Staatsanwalt: "Verluste in Leintuchgesellschaften versteckt"
2008 traf die Wirtschaftskrise das Finanzkonglomerat, die Kurse rasselten in den Boden. Die riesigen Verluste, die dabei entstanden, sind noch nicht Thema bei Gericht. In diesem ersten Prozess wird ein "Nebenschauplatz" beleuchtet. Freilich auch ein millionenschwerer, bei dem laut Staatsanwalt die Bosse verdienten, die Verluste wurden in sogenannten "Leintuchgesellschaften" versteckt.

Ermöglicht wurde dies, so Sackmann, durch die speziellen Verträge. Petrikovics und Norbert Gertner waren zwar Vorstände der Immofinanz und Immoeast, bezogen aber Salär und Boni von der Bank: "Das heißt, sie verdienten, wenn die Bank fette Gewinne machte." Weil aber laut Staatsanwalt "das Geld nicht auf Bäumen wächst", muss es in diesem Konglomerat "korrespondierende Schäden" geben. 
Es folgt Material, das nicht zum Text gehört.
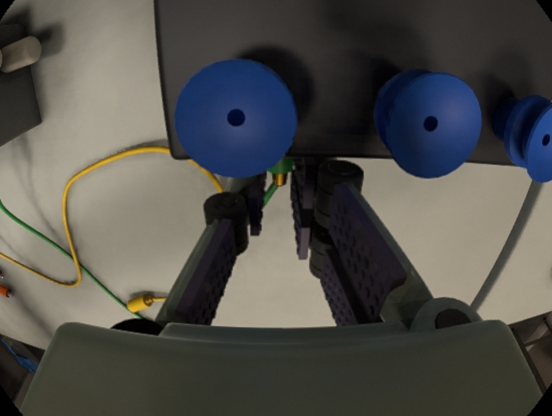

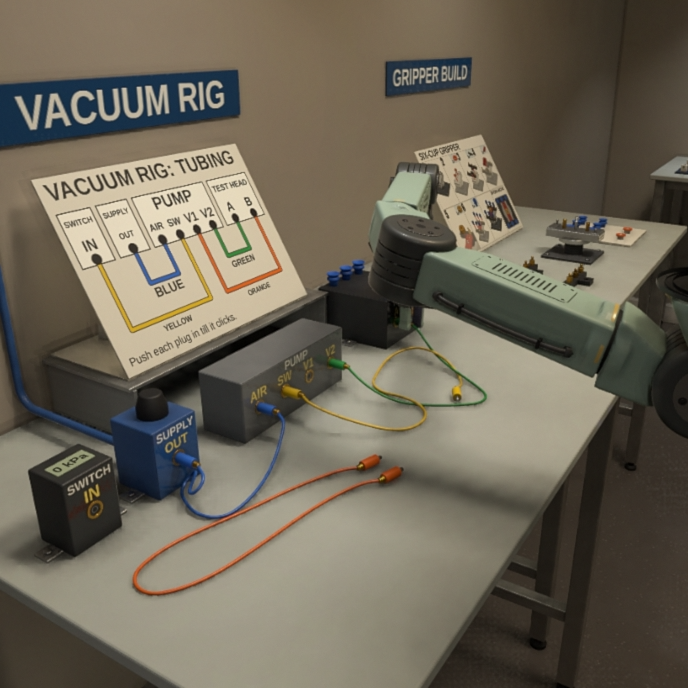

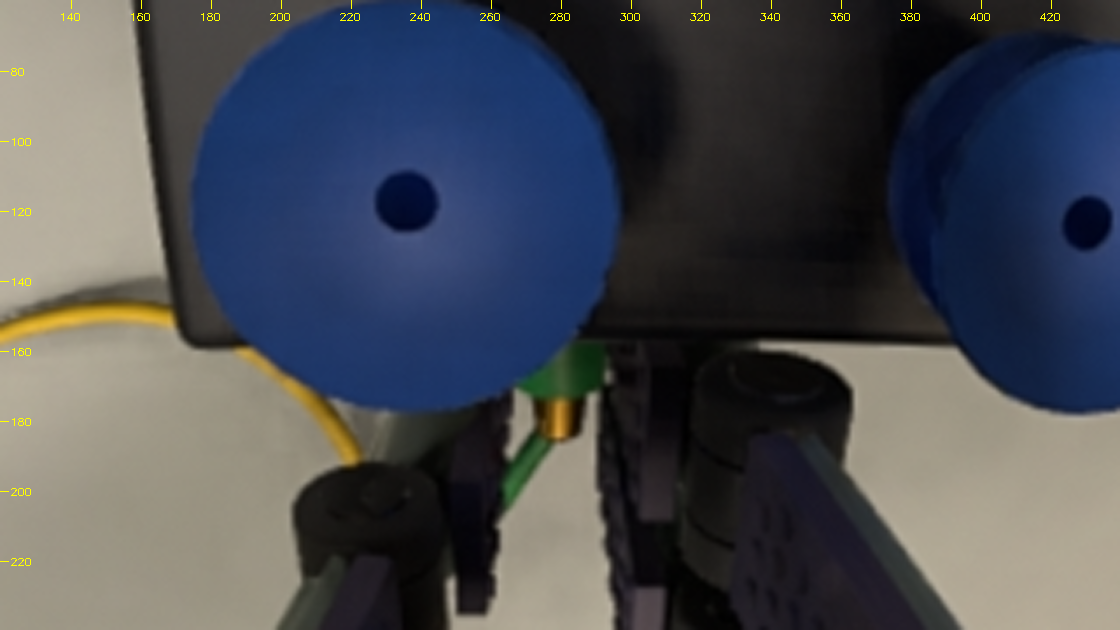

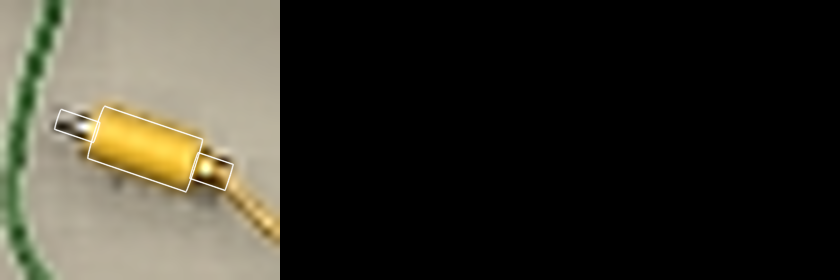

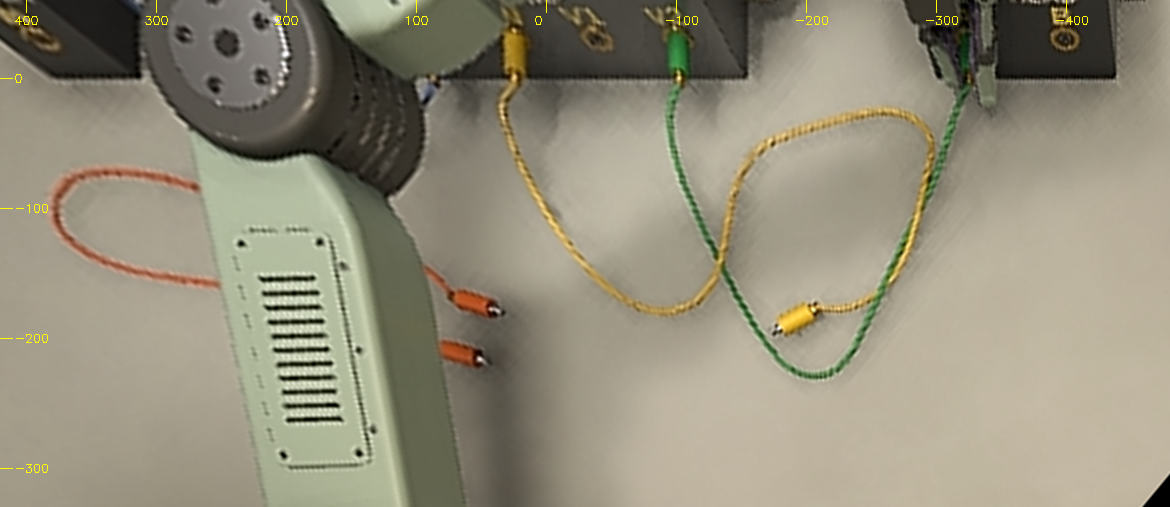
Und er will Folgendes "unter 280.000 Gigabyte Daten, die ja nicht hübsch geordnet und beschriftet in Aktenbänden dastanden", herausgefunden haben: 

  • Petrikovics und Co hätten unter dem Tageskurs Immoeast-Aktien bezogen. 
  • Sie hätten sich diese Deals von einer der Leintuchgesellschaften zum Tageskurs finanzieren lassen - mittels Scheinrechnungen ohne Leistung bzw. Kreditvergaben ohne Sicherheiten. 
  • Die Differenz sei der Gewinn für Petrikovics und Co. - und der Verlust für die Gesellschaft gewesen.

Laut Staatsanwalt war das den Angeklagten noch nicht genug: Man schob einen angeblichen Kunden vor, der die Zeichnungsfrist versäumt habe und Aktien zum Ausgabekurs erhalten sollte. Für diesen Deal setzte man den nun ebenfalls angeklagten Treuhänder Ernst Hable ein. Dieser soll, wieder über eine der "Leintuchgesellschaften", Aktien zu einem geringeren als den tagesaktuellen Kurs bezogen haben. Sackmann: "Damit schreibt die Gesellschaft in der Sekunde Verluste, kaum dass die Tinte auf den Verträgen trocken ist."

Verteidiger: "Gutachter ist befangen"
Die Verteidiger schießen dann scharf zurück. Georg Zanger, Verteidiger des mitangeklagten Ex-Constantia-Aufsichtsratschefs Helmut Schwager, sagt: "Der Gutachter ist befangen, er war zwei Jahre für den Staatsanwalt tätig und ist nun auch Sachverständiger im Prozess. Dies ist unvereinbar."

Und Petrikovics-Anwalt Otto Dietrich will festgestellt haben, dass sich "der Staatsanwalt um 40 Millionen Euro verrechnet hat". Er habe bei Aktienankäufen Stückzahlen mit Euro verwechselt, unter dieser Prämisse sehe die finanzielle Bilanz ganz anders aus: "Es gab ein Rechtsformchaos, aber keinen Missbrauch der Befugnisse. Und geschädigt wurde auch niemand." Zudem seien der Verteidigung entlastende Beweismittel vorenthalten worden. 

Der Prozess wird am Mittwoch fortgesetzt.